Все мы слышали о жестокости женщин в родовых схватках, и я испытываю искушение признаться, что в самые тяжелые моменты вела себя немного неприязненно, и на этом прекратить свои признания. Когда все закончилось, я тут же смутилась и поцеловала тебя. В те дни врачи еще не клали окровавленного новорожденного на грудь матери, и, пока они перевязывали пуповину и отмывали его, мы провели несколько минут наедине. Я была возбуждена, гладила и сжимала твою руку, прижималась лбом к ямочке в изгибе твоего локтя. Я еще не держала нашего ребенка.
Но я не могла так легко сорваться с крючка.
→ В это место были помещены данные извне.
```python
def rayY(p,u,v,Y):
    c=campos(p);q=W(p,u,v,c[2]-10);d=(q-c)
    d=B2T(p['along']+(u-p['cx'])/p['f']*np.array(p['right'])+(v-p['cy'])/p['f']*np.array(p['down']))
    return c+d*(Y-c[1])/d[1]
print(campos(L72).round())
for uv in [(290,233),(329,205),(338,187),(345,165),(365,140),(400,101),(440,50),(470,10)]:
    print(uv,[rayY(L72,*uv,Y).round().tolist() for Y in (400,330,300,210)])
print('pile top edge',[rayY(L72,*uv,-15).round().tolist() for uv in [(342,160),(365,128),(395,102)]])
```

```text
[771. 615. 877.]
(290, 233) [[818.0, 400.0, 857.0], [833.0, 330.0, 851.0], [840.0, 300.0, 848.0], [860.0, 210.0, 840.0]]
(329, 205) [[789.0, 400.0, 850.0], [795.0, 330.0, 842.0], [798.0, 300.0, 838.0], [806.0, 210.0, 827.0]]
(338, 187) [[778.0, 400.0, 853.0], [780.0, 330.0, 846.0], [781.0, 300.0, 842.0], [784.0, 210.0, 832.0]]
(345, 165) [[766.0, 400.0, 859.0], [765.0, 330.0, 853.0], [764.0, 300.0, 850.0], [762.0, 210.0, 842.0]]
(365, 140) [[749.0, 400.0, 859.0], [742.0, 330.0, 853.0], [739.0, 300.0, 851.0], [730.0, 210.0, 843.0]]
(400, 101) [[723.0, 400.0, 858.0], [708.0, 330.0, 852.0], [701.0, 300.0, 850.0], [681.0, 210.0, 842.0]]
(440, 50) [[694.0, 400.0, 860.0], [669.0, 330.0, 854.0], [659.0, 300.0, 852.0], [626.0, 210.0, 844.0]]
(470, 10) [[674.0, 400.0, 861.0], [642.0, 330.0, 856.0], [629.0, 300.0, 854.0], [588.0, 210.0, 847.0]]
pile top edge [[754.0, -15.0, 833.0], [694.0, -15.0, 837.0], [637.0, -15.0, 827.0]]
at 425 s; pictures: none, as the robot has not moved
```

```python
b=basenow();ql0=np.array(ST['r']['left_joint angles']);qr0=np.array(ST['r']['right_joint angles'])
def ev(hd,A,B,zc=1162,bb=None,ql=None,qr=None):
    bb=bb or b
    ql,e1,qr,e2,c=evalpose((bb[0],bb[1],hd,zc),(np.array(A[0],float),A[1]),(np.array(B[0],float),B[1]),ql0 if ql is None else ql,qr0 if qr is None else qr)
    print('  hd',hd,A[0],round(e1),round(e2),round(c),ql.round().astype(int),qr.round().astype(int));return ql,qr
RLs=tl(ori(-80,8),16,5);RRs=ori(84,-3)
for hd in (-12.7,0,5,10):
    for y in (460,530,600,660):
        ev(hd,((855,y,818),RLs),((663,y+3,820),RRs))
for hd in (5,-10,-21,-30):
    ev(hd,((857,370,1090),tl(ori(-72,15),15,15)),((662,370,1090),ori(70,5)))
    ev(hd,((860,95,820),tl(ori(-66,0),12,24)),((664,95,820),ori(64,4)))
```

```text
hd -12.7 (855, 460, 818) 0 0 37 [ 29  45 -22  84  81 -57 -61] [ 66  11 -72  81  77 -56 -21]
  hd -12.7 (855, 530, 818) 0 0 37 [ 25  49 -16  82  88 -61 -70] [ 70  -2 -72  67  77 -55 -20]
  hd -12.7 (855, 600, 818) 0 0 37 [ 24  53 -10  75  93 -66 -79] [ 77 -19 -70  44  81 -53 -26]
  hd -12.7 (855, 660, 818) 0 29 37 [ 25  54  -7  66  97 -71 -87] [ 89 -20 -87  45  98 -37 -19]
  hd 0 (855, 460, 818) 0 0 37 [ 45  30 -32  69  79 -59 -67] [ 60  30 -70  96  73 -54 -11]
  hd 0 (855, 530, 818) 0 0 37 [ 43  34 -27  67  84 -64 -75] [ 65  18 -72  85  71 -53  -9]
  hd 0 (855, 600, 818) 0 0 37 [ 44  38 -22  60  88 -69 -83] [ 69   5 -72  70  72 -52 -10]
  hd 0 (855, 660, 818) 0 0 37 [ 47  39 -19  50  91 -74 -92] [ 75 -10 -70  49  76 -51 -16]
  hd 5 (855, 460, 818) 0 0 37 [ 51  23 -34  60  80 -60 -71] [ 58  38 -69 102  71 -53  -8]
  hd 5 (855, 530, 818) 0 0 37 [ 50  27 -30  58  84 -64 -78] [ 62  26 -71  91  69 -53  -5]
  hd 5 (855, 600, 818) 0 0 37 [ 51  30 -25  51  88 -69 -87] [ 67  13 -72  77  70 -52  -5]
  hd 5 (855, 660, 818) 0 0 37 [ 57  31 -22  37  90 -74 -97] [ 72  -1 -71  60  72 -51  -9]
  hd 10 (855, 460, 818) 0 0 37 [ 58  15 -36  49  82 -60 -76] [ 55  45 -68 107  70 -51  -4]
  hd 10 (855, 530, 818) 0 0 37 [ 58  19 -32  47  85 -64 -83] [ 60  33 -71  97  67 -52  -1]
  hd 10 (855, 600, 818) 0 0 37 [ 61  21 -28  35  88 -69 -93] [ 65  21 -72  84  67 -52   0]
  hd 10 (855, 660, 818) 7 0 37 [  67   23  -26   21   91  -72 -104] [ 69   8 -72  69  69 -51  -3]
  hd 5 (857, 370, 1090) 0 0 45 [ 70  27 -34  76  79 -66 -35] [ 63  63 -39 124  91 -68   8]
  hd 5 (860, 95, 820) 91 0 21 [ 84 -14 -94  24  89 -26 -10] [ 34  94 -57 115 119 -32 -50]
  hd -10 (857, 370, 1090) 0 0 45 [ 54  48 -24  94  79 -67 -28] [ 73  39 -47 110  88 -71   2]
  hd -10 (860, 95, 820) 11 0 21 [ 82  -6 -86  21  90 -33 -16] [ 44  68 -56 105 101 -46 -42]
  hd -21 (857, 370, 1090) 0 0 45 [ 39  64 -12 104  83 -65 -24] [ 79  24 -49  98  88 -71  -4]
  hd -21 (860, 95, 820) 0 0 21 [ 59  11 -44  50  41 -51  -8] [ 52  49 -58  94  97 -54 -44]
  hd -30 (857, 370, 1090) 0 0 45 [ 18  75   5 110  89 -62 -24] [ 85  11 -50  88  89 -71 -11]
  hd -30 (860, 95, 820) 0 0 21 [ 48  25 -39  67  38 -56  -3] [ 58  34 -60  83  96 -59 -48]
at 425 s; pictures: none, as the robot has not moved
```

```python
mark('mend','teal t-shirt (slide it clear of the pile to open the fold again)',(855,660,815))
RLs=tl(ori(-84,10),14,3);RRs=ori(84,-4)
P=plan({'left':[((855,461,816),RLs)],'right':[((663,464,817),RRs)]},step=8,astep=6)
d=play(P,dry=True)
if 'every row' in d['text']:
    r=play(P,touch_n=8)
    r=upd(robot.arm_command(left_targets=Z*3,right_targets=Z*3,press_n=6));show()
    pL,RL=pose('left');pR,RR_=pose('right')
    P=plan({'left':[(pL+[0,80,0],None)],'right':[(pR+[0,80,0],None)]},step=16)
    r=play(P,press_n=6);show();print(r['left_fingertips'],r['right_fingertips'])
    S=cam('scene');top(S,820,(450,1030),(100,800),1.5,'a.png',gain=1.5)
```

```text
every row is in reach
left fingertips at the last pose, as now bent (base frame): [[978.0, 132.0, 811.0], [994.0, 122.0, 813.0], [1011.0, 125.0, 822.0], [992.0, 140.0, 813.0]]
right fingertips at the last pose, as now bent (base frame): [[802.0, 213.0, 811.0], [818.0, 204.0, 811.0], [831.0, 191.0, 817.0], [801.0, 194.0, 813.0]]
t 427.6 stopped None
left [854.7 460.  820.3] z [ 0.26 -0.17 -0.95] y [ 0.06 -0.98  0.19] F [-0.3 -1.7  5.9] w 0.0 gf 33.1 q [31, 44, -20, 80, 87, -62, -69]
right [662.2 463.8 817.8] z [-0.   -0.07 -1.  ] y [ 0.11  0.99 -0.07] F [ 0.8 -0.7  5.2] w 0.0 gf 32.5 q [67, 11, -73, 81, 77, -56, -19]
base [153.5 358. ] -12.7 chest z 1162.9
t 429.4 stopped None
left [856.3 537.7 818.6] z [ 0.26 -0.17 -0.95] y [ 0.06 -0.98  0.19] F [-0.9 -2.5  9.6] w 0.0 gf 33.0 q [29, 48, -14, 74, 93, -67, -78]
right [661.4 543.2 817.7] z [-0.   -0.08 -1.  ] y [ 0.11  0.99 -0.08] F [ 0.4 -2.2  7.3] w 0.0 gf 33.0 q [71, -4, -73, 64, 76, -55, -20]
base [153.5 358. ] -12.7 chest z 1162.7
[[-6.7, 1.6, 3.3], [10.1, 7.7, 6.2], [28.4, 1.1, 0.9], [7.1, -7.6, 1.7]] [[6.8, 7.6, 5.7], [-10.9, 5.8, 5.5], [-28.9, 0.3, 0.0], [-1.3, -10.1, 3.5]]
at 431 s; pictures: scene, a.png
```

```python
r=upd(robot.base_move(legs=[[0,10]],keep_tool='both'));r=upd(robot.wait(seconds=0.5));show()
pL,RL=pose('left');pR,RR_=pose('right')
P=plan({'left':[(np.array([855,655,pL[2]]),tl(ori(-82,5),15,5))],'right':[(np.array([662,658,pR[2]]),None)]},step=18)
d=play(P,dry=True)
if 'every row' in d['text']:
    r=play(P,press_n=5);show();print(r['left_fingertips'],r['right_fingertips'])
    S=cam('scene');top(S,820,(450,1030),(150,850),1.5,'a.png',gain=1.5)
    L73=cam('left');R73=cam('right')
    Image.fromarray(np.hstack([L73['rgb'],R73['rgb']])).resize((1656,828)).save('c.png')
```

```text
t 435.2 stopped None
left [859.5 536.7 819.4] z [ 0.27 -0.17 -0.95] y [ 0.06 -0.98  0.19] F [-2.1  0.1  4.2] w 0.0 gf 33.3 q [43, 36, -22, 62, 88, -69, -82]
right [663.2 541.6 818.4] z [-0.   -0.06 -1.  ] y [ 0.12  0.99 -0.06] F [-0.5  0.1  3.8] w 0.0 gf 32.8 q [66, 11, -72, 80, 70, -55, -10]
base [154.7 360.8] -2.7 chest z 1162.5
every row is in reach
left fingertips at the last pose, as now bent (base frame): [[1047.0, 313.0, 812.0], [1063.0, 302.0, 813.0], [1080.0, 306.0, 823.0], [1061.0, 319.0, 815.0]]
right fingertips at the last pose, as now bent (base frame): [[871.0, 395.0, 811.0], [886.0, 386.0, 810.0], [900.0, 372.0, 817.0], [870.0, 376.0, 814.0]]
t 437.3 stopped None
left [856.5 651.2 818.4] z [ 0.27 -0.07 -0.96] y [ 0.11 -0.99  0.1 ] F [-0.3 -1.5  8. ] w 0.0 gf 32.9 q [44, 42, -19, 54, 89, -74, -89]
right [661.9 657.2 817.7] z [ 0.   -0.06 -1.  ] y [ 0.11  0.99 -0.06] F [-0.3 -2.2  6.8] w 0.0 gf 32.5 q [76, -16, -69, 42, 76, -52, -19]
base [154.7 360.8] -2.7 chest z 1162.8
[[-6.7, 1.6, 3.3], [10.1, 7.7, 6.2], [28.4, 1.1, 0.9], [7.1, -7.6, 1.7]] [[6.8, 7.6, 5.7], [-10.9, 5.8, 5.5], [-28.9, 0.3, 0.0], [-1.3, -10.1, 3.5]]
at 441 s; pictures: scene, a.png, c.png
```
До 11 апреля 1983 года я воображала себя исключительной личностью, однако после рождения Кевина я стала склоняться к мысли, что все мы совершенно обыкновенны. (В этом отношении представление о себе как об исключительной личности скорее можно рассматривать как правило.) Мы ожидаем от себя определенного поведения в определенных ситуациях в соответствии с условностями. Некоторые ожидания невелики: если неожиданно в нашу честь устраивают вечеринку, мы приходим в восторг. Другие значительны: если умирают отец или мать, мы охвачены горем. Но может, этим ожиданиям сопутствует страх, что в критической ситуации мы нарушим общепринятые нормы: вдруг судьбоносный звонок о смерти матери не вызовет у нас никаких чувств. Хотела бы я знать, не острее ли самих плохих новостей этот тайный, неприличный страх: а вдруг окажется, что мы чудовища. Не покажется ли тебе это слишком шокирующим, но во время нашего брака я жила с одним страхом: вдруг я не переживу, если что-нибудь случится с тобой. Однако всегда меня преследовала странная тень, подсознательный страх: а что, если я в тот же день беспечно упорхну играть в сквош.